Launched in 2005, Lovaza (formerly known as Omacor) is the first and only omega-3 medication approved for prescription by the FDA with its primary indication as a dietary adjunct in patients with high levels of triglycerides, itself a common cause of coronary artery disease.

In the nine months ending 30 September 2007, Lovaza generated sales of $206 million, equating to an impressive like-for-like increase of 115% on the previous year. Lovaza provided the principal contribution to Reliant’s top-line, which weighed in at $341 million for the nine-month timeframe of 2007.

Reliant’s commercial presence is focused solely on the cardiovascular market, offering two drugs for hypertension (InnoPran XL, a controlled release formulation of propranolol, and DynaCirc CR, a controlled-release formulation of isradipine) and Rythmol SR (propafenone), which is used to treat abnormal heart rhythms. These compounds, although important, will play a back seat to the value provided by Lovaza, which offers GSK a niche opportunity to expand its presence in the lucrative non-statin dyslipidemia segment: a market worth in excess of $2 billion.

Given the strength of its current position, Reliant was looking at an IPO at the time GSK stepped in with the takeover bid.

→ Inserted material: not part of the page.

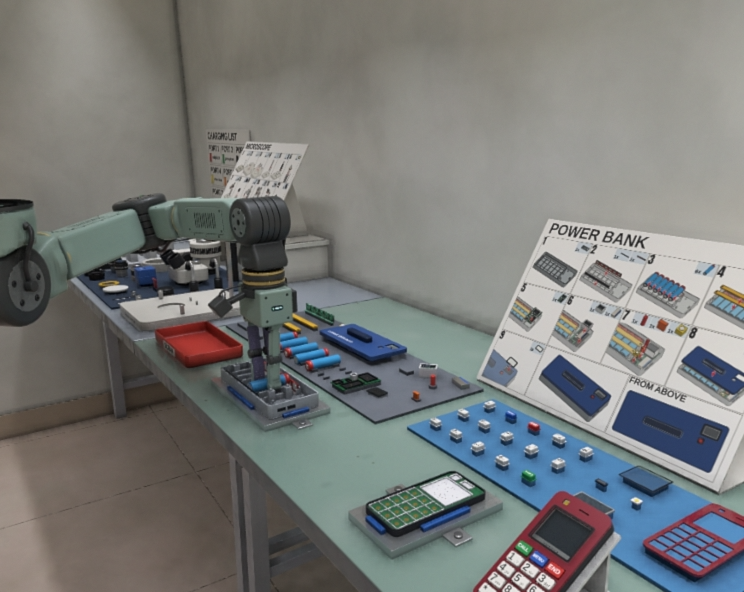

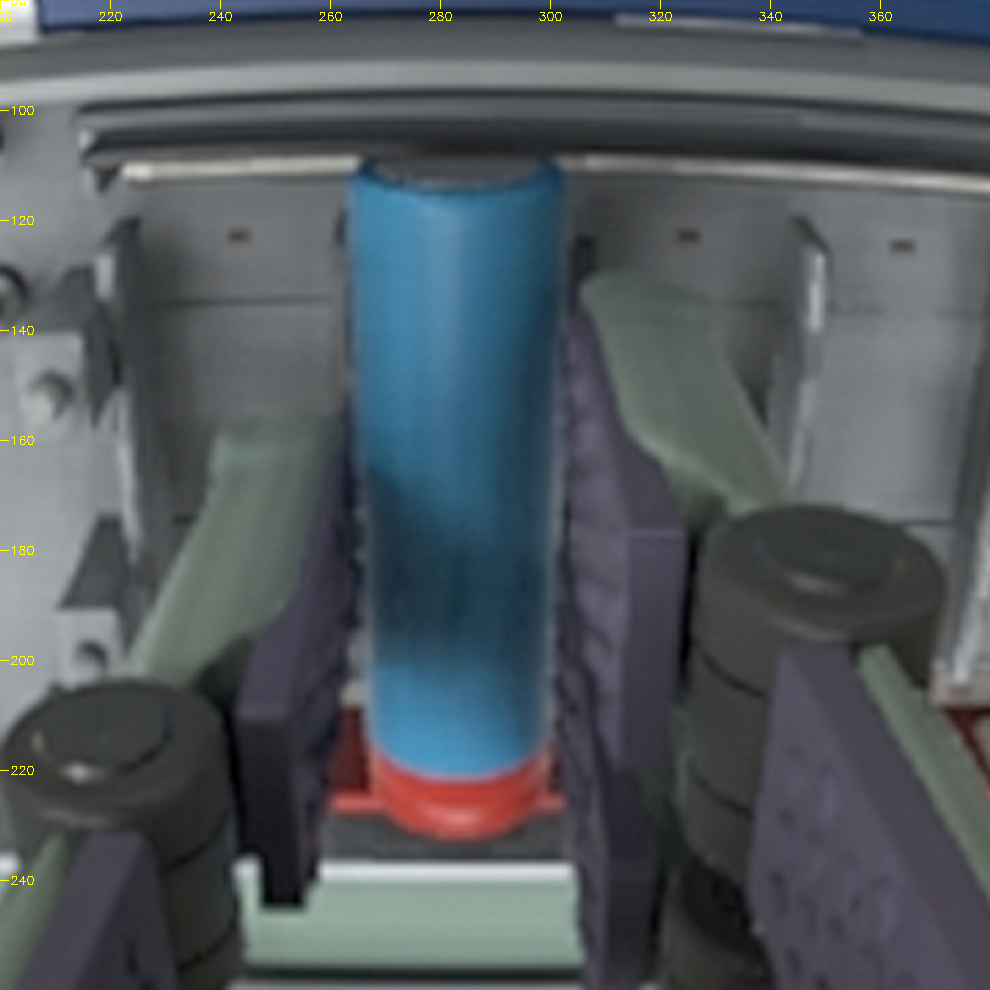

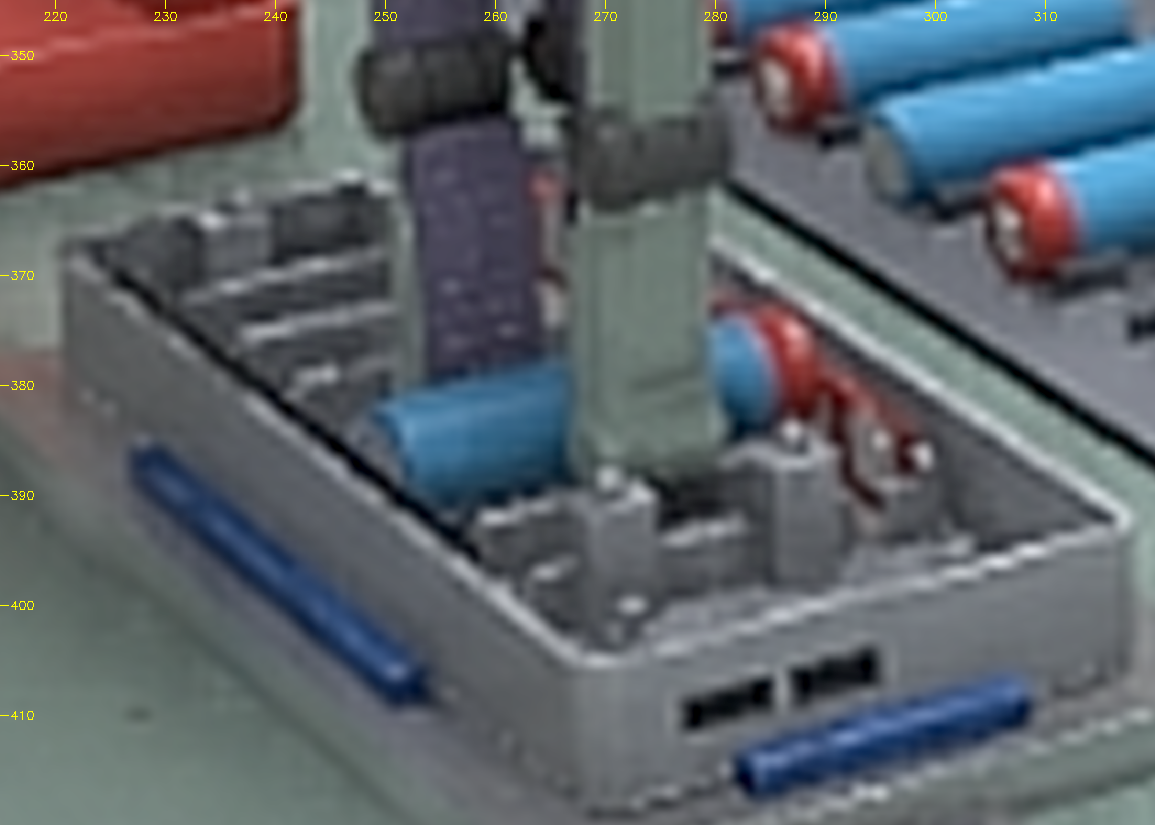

The offer from GSK has therefore proved a timely one in the corporate evolution of the privately-owned player.

Strategically, the acquisition will help GSK plug the gap created by the decline of Avandia (rosiglitazone), its type 2 diabetes therapy which has become the subject of significant safety concerns. A recent FDA review led to the addition of a warning about the potential risk of heart attack to Avandia’s label, with the request that GSK conduct a new long-term study to compare the drug’s cardiovascular risk to other oral type 2 diabetes drugs.

The sharp decline highlighted by GSK’s recent Q3 results, which showed Avandia sales fell 38% to $415 million for the quarter, will continue on the back of this label change. Given this growing problem, GSK has turned its attention to a potentially lucrative piece of M&A.